Uninvestable Markets

Yesterday I explained to my eldest son – studying economics and accounting in high schools, and currently reading Yannis Varoufakis’ brilliant book “Speaking to My Daughter” – why markets are fast becoming uninvestable.

I explained that since the Global Financial Crisis the world’s central banks have experimented with monetary policy to such a degree that markets are totally gamed. Now in response to the global COVID-19 pandemic they have doubled down and even trebled down.

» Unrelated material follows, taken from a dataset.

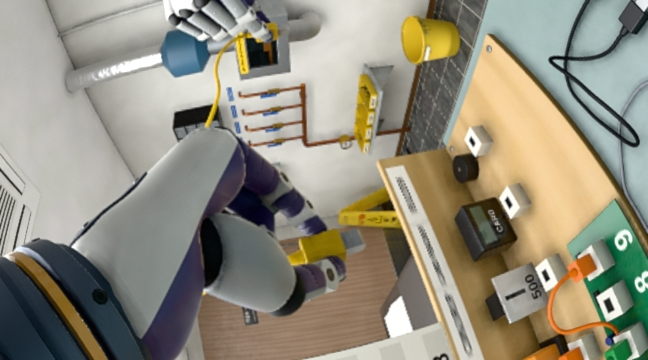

President Trump is not the only elected politician who cheers higher asset prices. In Australia PM Howard made it clear that he preferred ever higher house prices, and our obliging past central banker Glenn Stevens once quipped that first home buyers’ concerns over high house prices usually reverse once they have bought. 

As I explained in my submission to the Royal Commission into banking, that has left our economy vulnerable to the point where it seemed that economic management was synonymous with housing bubble management.

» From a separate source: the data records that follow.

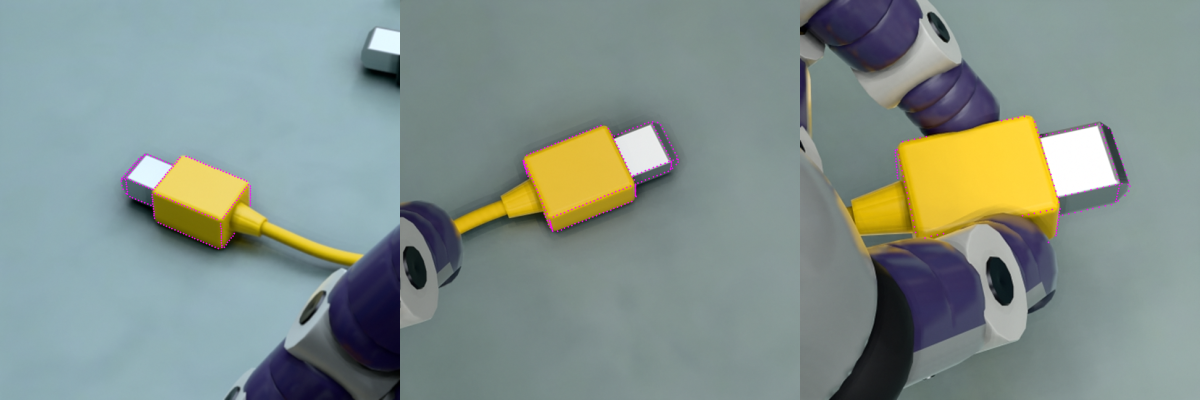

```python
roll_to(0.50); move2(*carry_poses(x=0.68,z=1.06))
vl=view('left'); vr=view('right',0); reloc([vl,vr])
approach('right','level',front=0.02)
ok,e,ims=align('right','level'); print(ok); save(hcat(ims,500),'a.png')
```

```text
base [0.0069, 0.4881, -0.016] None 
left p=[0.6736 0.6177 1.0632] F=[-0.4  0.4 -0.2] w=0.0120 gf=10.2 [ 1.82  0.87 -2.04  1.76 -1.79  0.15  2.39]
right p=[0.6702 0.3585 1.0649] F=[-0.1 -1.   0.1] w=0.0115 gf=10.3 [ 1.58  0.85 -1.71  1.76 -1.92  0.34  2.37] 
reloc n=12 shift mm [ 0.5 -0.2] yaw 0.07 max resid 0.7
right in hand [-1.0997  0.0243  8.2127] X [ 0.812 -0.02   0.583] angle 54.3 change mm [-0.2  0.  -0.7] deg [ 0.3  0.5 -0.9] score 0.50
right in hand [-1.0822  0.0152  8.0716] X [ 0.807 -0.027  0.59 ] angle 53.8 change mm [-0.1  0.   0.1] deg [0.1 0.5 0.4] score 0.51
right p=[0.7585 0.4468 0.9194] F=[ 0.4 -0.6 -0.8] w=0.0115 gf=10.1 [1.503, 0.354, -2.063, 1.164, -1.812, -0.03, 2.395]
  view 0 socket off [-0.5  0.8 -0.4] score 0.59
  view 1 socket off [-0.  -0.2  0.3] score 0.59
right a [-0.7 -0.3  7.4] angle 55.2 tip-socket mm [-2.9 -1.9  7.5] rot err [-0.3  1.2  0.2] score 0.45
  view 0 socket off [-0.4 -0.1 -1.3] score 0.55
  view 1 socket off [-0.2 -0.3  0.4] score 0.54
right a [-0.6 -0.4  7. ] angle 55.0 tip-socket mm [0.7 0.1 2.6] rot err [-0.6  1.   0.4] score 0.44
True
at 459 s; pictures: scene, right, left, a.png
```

In other words, all central bankers know what pleases their Political masters, and, belonging to the club of Elites, which includes others in Business who they usually join in one form or another after their official appointment ends, they do not often disappoint.

The prices that one must pay to invest bear no resemblance to realities of the underlying economy and are only superficially relative to each other, with many companies trading at high prices even though they would be out of business but for the central bank “free money” shenanigans.

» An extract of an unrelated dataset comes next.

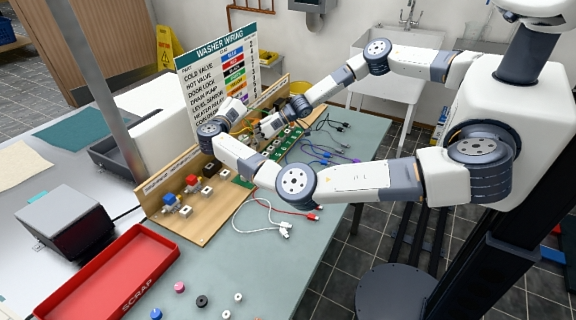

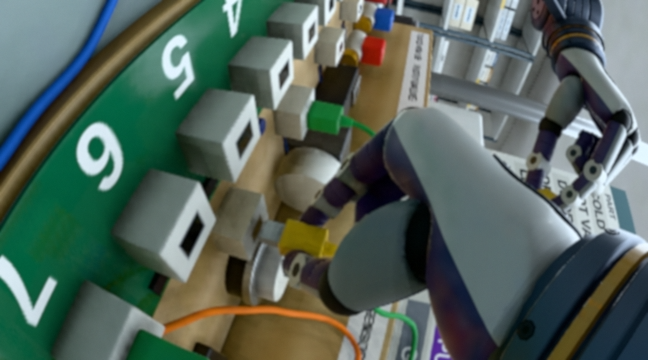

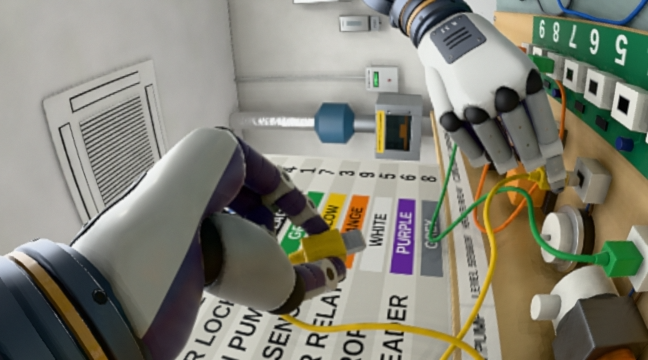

One of Warren Buffett’s favourite sayings coming from his mentor, Ben Graham, goes that in the short term the stock market is a voting machine but in the long run it is a weighing machine. Buffett has not been doing a great deal of investing in recent years, and had been notably quiet this year, not even repurchasing Berkshire Hathaway stock at lower prices in March. This suggests that the voting machine that has come to dominate this decade remains dominant.

Investors are under the belief that the central bankers are omnipotent and can save the situation no matter what, so this creates what is called “moral hazard” where there is a belief that there is no reasonable argument to not invest because it is impossible to lose.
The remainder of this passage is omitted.